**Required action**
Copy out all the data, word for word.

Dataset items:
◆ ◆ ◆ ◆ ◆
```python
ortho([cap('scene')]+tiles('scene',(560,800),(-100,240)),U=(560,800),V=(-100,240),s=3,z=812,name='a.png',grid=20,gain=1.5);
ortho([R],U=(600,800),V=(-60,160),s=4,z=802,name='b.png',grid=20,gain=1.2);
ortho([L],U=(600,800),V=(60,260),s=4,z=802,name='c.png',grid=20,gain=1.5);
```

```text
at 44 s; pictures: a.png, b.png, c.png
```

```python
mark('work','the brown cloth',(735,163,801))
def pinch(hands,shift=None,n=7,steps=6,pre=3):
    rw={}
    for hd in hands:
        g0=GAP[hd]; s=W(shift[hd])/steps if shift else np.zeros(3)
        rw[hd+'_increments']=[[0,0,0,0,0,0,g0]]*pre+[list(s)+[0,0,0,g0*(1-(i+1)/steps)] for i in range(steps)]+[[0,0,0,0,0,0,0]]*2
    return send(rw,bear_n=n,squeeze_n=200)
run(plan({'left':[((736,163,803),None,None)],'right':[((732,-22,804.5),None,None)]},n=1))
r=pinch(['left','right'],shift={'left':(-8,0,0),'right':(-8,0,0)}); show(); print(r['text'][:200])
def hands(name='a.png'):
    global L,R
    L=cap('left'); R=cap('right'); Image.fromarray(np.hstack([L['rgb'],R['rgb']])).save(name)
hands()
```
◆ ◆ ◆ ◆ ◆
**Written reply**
```python
ortho([cap('scene')]+tiles('scene',(560,800),(-100,240)),U=(560,800),V=(-100,240),s=3,z=812,name='a.png',grid=20,gain=1.5);
ortho([R],U=(600,800),V=(-60,160),s=4,z=802,name='b.png',grid=20,gain=1.2);
ortho([L],U=(600,800),V=(60,260),s=4,z=802,name='c.png',grid=20,gain=1.5);
```

```text
at 44 s; pictures: a.png, b.png, c.png
```

```python
mark('work','the brown cloth',(735,163,801))
def pinch(hands,shift=None,n=7,steps=6,pre=3):
    rw={}
    for hd in hands:
        g0=GAP[hd]; s=W(shift[hd])/steps if shift else np.zeros(3)
        rw[hd+'_increments']=[[0,0,0,0,0,0,g0]]*pre+[list(s)+[0,0,0,g0*(1-(i+1)/steps)] for i in range(steps)]+[[0,0,0,0,0,0,0]]*2
    return send(rw,bear_n=n,squeeze_n=200)
run(plan({'left':[((736,163,803),None,None)],'right':[((732,-22,804.5),None,None)]},n=1))
r=pinch(['left','right'],shift={'left':(-8,0,0),'right':(-8,0,0)}); show(); print(r['text'][:200])
def hands(name='a.png'):
    global L,R
    L=cap('left'); R=cap('right'); Image.fromarray(np.hstack([L['rgb'],R['rgb']])).save(name)
hands()
```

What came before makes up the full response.